It's the first question almost every business owner asks me, and it's the hardest one to answer in a single number: "What does a website cost?" The honest answer is that it depends entirely on what you're actually trying to do. A one-page site for a brand-new contractor and a ten-page site with online booking and a payment flow are both "websites," and they're priced nothing alike.
So instead of a fake number, here's how website pricing actually works in Indianapolis in 2026 — the real ranges, what moves the price up or down, and how to figure out which level your business needs.
The three ways to get a website built
1. DIY builders (Wix, Squarespace, GoDaddy)
Roughly $15–$50/month, plus your own time. These are real tools and they work fine for a simple presence. The catch is the part nobody quotes you: the hours. You're the designer, the copywriter, the SEO person, and the support desk. For a lot of owners that "free" build quietly costs two or three weekends and still looks like a template — because it is one.
DIY is the right call when you genuinely just need a placeholder, you have time and patience, and the site isn't a meaningful source of customers yet.
2. A freelancer
Typically $1,000–$4,000 for a small-business site. A good freelancer gets you a real custom design and a human to talk to. The risk is consistency: freelancers get busy, take full-time jobs, or move on, and "who maintains this next year?" becomes your problem.
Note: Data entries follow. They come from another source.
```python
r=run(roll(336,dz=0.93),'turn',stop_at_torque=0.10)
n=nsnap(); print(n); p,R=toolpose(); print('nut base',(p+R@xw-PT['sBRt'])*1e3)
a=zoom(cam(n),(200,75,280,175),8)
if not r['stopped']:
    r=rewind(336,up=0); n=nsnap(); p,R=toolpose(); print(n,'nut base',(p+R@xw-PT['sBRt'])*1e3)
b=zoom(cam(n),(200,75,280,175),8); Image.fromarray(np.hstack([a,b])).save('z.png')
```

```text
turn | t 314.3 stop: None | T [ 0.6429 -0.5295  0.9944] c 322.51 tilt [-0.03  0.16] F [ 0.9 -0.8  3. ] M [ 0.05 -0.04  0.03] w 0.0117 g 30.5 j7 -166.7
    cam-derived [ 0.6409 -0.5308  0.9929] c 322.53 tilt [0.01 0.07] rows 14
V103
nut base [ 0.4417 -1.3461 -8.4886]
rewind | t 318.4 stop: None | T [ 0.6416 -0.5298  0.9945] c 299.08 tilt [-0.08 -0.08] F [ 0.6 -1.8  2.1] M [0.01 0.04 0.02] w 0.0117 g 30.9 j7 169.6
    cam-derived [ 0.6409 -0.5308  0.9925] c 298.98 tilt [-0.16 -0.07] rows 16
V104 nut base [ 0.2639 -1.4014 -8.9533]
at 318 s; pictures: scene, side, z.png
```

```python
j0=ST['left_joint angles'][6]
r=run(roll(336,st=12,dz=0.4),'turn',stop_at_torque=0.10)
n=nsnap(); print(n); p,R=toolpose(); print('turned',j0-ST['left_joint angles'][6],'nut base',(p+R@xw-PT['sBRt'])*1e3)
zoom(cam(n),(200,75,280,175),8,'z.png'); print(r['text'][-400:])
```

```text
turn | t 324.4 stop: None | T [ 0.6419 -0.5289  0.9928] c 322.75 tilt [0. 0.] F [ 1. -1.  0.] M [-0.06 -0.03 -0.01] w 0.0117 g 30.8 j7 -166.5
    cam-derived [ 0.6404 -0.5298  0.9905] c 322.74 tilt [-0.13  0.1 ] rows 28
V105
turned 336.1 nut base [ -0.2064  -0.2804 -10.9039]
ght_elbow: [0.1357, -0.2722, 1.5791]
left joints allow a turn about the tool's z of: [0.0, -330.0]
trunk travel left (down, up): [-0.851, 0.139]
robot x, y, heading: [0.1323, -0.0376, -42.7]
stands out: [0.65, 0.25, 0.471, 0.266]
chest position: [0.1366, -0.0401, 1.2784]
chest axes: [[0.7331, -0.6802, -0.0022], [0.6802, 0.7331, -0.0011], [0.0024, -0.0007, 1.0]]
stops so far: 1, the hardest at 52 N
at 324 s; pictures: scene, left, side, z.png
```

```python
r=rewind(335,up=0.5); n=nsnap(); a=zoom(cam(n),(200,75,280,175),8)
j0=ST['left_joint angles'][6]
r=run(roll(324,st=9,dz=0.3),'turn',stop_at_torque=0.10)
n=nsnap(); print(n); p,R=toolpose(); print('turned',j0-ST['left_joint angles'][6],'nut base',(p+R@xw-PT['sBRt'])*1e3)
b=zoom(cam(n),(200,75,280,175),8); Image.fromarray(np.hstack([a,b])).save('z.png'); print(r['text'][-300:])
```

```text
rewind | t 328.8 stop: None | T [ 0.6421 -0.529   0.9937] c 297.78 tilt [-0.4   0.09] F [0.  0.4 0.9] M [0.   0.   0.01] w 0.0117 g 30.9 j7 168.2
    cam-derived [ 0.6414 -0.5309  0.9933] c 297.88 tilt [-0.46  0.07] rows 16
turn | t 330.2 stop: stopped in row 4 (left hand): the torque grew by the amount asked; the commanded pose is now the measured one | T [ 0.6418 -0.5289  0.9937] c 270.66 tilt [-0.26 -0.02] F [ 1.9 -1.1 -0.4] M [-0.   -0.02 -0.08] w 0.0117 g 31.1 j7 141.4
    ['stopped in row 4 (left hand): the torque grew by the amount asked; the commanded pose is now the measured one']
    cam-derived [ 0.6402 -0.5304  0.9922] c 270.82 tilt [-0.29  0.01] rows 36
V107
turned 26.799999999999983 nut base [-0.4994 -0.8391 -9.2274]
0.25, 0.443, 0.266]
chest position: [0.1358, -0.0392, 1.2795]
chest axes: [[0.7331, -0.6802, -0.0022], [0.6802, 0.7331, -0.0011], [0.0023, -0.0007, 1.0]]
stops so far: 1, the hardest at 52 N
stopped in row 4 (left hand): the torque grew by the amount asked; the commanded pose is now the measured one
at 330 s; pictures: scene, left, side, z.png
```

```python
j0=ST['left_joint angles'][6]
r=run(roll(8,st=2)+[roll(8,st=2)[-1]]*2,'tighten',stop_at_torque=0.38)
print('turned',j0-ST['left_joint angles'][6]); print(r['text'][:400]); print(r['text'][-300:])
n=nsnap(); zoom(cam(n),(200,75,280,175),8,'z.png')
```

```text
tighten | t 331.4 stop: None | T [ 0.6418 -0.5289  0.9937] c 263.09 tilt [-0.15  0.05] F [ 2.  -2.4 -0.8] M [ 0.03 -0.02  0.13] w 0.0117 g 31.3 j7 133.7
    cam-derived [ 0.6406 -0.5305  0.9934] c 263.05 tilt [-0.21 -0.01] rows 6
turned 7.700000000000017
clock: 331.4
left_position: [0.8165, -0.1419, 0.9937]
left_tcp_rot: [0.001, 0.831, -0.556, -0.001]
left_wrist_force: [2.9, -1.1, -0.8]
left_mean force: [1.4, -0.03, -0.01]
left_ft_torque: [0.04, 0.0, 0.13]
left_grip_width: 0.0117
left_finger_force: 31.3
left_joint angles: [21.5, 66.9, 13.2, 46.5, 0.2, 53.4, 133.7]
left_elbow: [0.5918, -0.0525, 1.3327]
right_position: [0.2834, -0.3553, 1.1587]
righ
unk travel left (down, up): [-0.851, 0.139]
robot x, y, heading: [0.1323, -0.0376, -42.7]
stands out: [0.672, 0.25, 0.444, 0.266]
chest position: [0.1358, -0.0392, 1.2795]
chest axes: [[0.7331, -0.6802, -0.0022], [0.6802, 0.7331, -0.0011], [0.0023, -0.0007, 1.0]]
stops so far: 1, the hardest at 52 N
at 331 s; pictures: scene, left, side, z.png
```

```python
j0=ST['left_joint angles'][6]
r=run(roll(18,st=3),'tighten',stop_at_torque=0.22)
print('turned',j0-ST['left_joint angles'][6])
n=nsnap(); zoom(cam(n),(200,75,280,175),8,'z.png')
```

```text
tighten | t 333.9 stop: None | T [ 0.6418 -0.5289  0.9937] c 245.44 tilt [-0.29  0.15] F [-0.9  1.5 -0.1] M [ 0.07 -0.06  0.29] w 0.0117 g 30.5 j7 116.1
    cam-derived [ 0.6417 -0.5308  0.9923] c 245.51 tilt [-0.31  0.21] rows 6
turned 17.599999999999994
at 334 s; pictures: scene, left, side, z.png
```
Quality also swings wildly — vet the portfolio and ask who hosts and updates the site after launch.
3. A studio (like No404)
Generally $2,500–$8,000+ for a small-to-mid business site, usually with an ongoing care plan. You're paying for a designed, hand-built site plus someone who's still there in a year when you need a page changed or something breaks. At No404, website packages start at $2,500 for a Starter site and run to $6,000+ for sites with e-commerce and custom integrations — with managed hosting and support included rather than billed as a surprise.
What actually drives the price
Two sites can both cost "a website," and the gap between them is almost always one of these five things:
- Number of pages. A 3-page site is a different amount of work than a 12-page site with service pages, location pages, and an about section. More pages means more design, more copy, more testing.
- Custom design vs. template. Starting from a template is cheap and fast and looks like everyone else. A custom design built around your brand and your sales process takes more hours — and it's usually where the real value is.
- Booking and e-commerce. The moment a site needs to take an appointment or a payment, you've added real functionality: scheduling logic, a cart, checkout, confirmations. That's a step up in scope.
- Integrations. Connecting the site to your CRM, calendar, email marketing, or invoicing tool is what makes it actually useful day to day — and each connection is real work.
- Copywriting and SEO. "Just put my info on it" and "write pages that rank in Indianapolis and convert visitors into calls" are very different jobs.
What you get at each level
Here's a rough map of what each budget buys for a typical Indianapolis small business:
- ~$2,500–$3,500 (Starter): A clean, mobile-friendly custom site of about 5 pages, a contact form, basic SEO, SSL, and managed hosting. Right for newer businesses that need to look professional and get found.
- ~$4,000–$5,500 (Business): Up to ~10 pages, fully custom design, e-commerce or booking readiness, deeper SEO, analytics, and social integration. The sweet spot for established local businesses that get real leads from their site.
- ~$6,000–$8,000+ (Enterprise): Larger sites with a full online store, custom integrations, priority support, and monitoring. For businesses where the website is a core revenue channel.
You can see real and demo examples of each level — a dental practice with online booking, a multi-page law firm site, and a working e-commerce store — on my Work page.
When custom is actually worth it
Not every business needs a custom build, and I'll tell you when you don't. But custom earns its cost when:
- Your website is a real source of leads or sales — not just a digital business card.
- You have a specific sales process the site should follow (the way a fire-protection company or a dental practice books work is not generic).
- You need the site to connect to other tools, take bookings, or take payments.
- You want one person who designs it, builds it, and is still around to support it.
If what you actually need is closer to an internal tool or an application — not a marketing site at all — that's a different conversation, and I wrote a whole guide on telling the difference: Do You Need an App, a Website, or Custom Software?
The bottom line
For most Indianapolis small businesses, a professional, custom-built website lands somewhere in the $3,000–$8,000 range, with a modest monthly care plan to keep it hosted, secure, and updated. Cheaper exists, but you're usually trading away design, support, or both. The right question isn't "what's the cheapest?" — it's "what will this site actually do for my business, and who's standing behind it?"